Les familles des victimes de l’attentat du DC-10 occupent, dans ce débat, une place essentielle et souvent oubliée. Leur intérêt est double : comprendre le rôle des responsables politiques français dans la remise en cause d’Abdallah Senoussi, et éviter que l’affaire du financement occulte ne fasse disparaître la mémoire du crime originel. En rappelant ce lien, la défense de Guéant tente d’humaniser son client. Mais elle rappelle aussi que, derrière les stratégies de palais, il y a un dossier terroriste et 170 morts.

Les enjeux concrets pour la suite

Le parquet général a, de son côté, réclamé six ans de prison ferme contre Claude Guéant, soit une peine proche de celle prononcée en première instance. Cette demande montre que l’accusation n’a pas renoncé à faire de l’ancien ministre et haut fonctionnaire un relais central du système soupçonné. Si la cour suit cette logique, elle confortera l’idée d’un réseau politique organisé autour de la campagne de 2007. Si elle s’en écarte, elle fragilisera l’architecture globale du dossier.

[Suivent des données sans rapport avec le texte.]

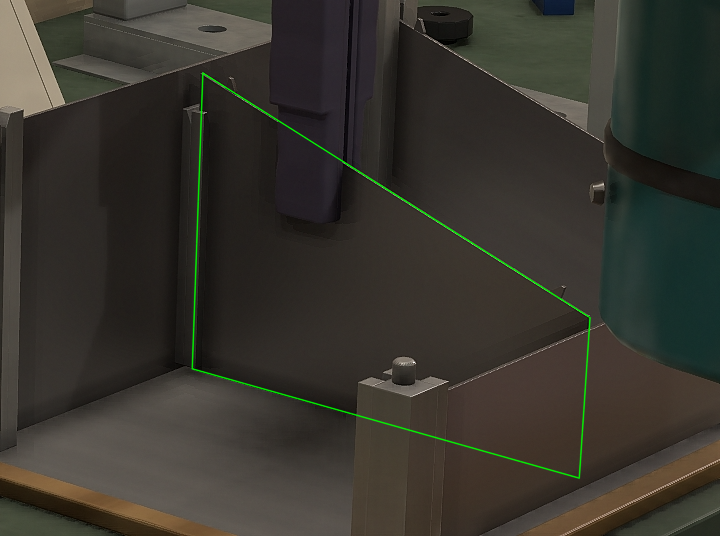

Pour Nicolas Sarkozy, l’enjeu est encore plus large. Une confirmation de culpabilité en appel consoliderait un faisceau de décisions judiciaires défavorables, dans un contexte déjà alourdi par d’autres affaires. Une relaxe ou une requalification, au contraire, lui redonnerait une marge politique et symbolique, même limitée. Mais pour l’instant, la cour n’a pas tranché. Les avocats de l’ancien président doivent encore plaider, puis les magistrats rendront leur décision à l’automne.

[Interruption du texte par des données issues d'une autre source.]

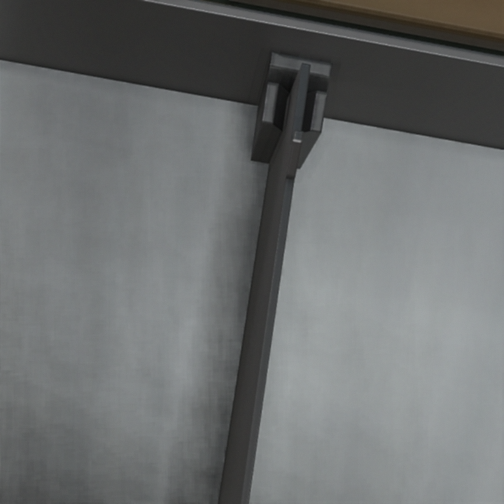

Ce qu’il faut surveiller, désormais, c’est donc moins une nouvelle déclaration d’audience qu’une date : le 30 novembre, quand la cour d’appel livrera son arrêt. D’ici là, le dossier restera suspendu entre deux lectures opposées. D’un côté, celle d’un pacte politique ayant débordé le cadre légal. De l’autre, celle d’un procès où beaucoup d’éléments existent, mais où la preuve décisive du financement demeure contestée.